Biomass is the mass of living material, measured as the mass of carbon or the dry mass of tissue per given area. Dry mass is determined by drying a sample in an oven at $100^{\circ}C$ and weighing it repeatedly until the mass remains constant, indicating all water has evaporated. Chemical energy in biomass is estimated using calorimetry, where a known mass of dry biomass is burnt to heat a known volume of water. The temperature increase is used to calculate the energy. Valid calorimetry requires a stirrer for even heat distribution and insulation to minimize heat exchange with the environment.

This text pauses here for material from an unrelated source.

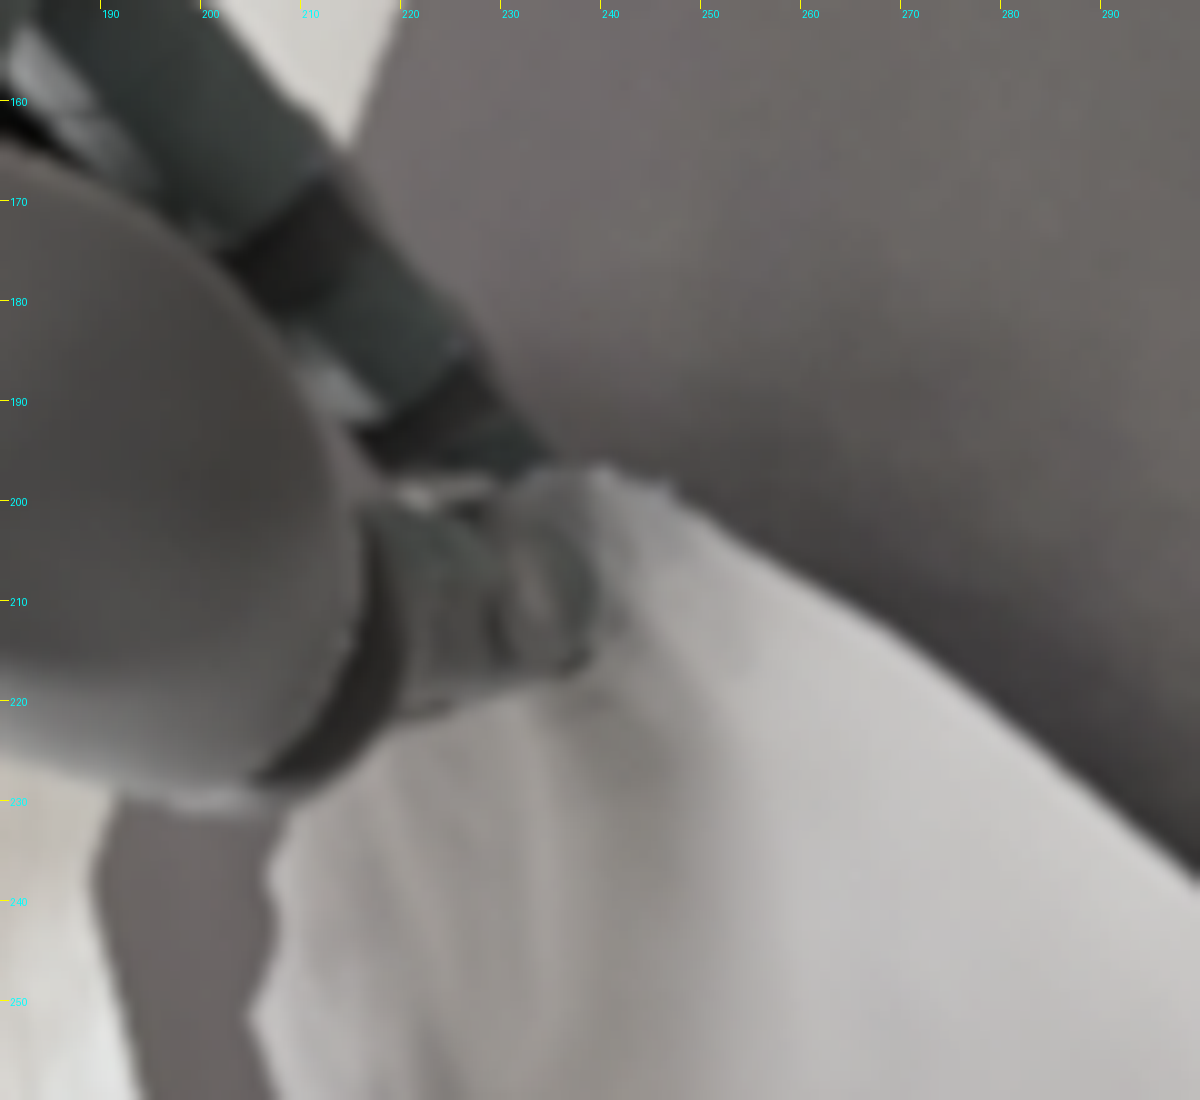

Gross Primary Production ( $GPP$ ) is the total chemical energy store in plant biomass in a given area and time. Net Primary Production ( $NPP$ ) is the energy remaining after respiratory losses ( $R$ ) are subtracted: $NPP = GPP - R$ . $NPP$ is the energy available for plant growth, reproduction, and higher trophic levels. Productivity is measured in $kJ\,ha^{-1}\,year^{-1}$ , which accounts for varying environment sizes and seasonal variations. For consumers, net production ( $N$ ) is calculated as $N = I - (F + R)$ , where $I$ is ingested energy and $F$ is energy lost in faeces and urine. Energy transfer is inefficient due to reflection of light, respiratory heat loss, and parts of organisms not being consumed or digested.

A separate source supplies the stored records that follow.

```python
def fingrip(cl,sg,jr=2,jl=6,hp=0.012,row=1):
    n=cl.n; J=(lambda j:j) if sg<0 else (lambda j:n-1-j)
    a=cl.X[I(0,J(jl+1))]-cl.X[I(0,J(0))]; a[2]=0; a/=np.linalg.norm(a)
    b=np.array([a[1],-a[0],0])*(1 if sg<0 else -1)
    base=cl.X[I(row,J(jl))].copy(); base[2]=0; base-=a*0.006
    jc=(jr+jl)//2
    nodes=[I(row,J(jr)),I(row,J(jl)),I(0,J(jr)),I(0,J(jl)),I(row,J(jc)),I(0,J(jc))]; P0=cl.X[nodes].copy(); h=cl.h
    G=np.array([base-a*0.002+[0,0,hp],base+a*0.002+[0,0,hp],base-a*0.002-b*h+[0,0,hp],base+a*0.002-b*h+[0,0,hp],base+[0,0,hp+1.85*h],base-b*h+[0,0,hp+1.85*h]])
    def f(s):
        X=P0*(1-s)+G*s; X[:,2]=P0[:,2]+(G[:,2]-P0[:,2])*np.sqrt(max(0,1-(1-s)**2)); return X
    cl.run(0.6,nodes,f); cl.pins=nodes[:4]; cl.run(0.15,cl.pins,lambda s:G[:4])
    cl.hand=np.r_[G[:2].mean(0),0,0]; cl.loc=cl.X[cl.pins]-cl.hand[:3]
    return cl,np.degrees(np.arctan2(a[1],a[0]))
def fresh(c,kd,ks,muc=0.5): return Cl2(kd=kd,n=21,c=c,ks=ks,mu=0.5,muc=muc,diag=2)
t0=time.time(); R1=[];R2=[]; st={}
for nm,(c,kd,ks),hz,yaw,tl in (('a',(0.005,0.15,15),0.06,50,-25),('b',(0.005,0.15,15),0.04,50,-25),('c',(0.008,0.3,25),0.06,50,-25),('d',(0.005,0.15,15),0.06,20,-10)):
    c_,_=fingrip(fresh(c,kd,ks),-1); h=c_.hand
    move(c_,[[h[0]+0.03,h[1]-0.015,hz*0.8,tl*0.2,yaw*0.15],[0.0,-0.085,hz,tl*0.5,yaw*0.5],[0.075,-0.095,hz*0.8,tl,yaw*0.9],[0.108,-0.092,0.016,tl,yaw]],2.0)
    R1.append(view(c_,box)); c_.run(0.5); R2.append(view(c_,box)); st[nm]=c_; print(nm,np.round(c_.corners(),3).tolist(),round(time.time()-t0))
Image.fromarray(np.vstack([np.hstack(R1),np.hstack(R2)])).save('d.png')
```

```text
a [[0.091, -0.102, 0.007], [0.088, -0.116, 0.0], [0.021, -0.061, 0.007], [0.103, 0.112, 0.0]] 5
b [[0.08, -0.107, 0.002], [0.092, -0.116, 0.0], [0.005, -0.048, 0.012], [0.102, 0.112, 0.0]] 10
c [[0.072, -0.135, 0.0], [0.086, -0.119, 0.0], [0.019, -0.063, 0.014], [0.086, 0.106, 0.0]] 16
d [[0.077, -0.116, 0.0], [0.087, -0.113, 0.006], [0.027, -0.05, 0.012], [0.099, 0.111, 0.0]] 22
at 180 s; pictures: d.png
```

Farming practices increase efficiency by reducing losses. Crop farming uses herbicides to reduce competition, pesticides to prevent biomass loss to insects, and fertilisers to provide nutrients. Livestock farming restricts animal movement and keeps them warm to minimize respiratory heat loss, slaughters animals while they are young and growing rapidly, and uses selective breeding for higher growth rates.

Nutrient Cycles and Fertilisers

Saprobionts play a vital role in recycling elements by decomposing organic matter through extracellular digestion, releasing inorganic ions. Mycorrhizae are symbiotic fungi that increase the surface area of plant roots, enhancing water and ion uptake in exchange for organic compounds. The nitrogen cycle involves several bacterial processes: nitrogen fixation ( $N_2 \rightarrow NH_3/NH_4^+$ ), ammonification (organic nitrogen compounds decomposed to $NH_4^+$ by saprobionts), nitrification (oxidation of $NH_4^+ \rightarrow NO_2^- \rightarrow NO_3^-$ by nitrifying bacteria in aerobic conditions), and denitrification (reduction of $NO_3^- \rightarrow N_2$ by denitrifying bacteria in anaerobic conditions). Aerating soil through ploughing increases fertility by promoting nitrification and inhibiting denitrification.

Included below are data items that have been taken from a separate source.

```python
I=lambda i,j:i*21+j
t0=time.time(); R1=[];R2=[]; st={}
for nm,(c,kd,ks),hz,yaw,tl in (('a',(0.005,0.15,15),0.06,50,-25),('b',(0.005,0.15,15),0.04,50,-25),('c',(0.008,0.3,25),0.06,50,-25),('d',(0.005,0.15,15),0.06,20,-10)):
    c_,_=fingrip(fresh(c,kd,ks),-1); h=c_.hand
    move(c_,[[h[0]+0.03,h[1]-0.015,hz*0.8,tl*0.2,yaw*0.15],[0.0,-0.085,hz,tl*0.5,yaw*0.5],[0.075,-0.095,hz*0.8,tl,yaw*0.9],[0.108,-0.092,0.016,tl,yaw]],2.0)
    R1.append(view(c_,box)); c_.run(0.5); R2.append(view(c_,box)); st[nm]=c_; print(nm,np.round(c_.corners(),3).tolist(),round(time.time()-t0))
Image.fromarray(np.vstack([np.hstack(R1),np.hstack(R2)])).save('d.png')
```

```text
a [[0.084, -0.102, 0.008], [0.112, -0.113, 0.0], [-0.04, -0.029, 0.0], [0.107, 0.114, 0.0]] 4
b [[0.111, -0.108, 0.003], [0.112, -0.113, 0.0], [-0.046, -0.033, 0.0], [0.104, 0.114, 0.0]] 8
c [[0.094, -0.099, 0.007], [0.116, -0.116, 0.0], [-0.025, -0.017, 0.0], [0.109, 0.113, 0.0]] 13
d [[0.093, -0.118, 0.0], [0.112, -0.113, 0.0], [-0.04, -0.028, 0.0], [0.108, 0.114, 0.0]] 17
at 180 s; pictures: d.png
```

The phosphorus cycle involves phosphate ions being released from rocks by weathering, taken up by producers, transferred through food chains, and returned to the soil via excretion and decomposition by saprobionts. Fertilisers are used to replace nutrients lost during harvest. Natural fertilisers (manure, compost) release ions slowly via decomposition and are less likely to cause leaching. Artificial fertilisers contain inorganic compounds of N, P, and K. Excessive fertiliser use can lead to leaching and eutrophication. This involves an algal bloom blocking light, causing submerged plants to die. Saprobionts then decompose the dead plants using up oxygen through aerobic respiration, which results in the death of fish due to lack of oxygen.

Exam Insight: Common Pitfalls

Misconception: Chloroplasts absorb light energy. Correction: Specifically, chlorophyll absorbs light energy. Misconception: NAD is used in photosynthesis. Correction: NADP is used in photosynthesis; NAD and FAD are used in respiration. Misconception: $GP$ stands for glucose phosphate. Correction: $GP$ stands for glycerate 3-phosphate. Misconception: Using 'TP' in an exam. Correction: Triose phosphate must be written in full at least once as 'TP' is not an official specification abbreviation. Misconception: Respiration 'uses' energy. Correction: Respiration releases energy from substrates; energy is not 'used' by the process itself. Misconception: Faeces is an excretory product. Correction: Faeces is undigested food and is not a product of metabolism; therefore, it is not an excretory product. Misconception: Nitrogen-fixing bacteria convert $N_2$ directly to nitrates. Correction: They convert $N_2$ into ammonia or ammonium ions. Misconception: All lipids contain phosphorus. Correction: Only phospholipids contain phosphorus.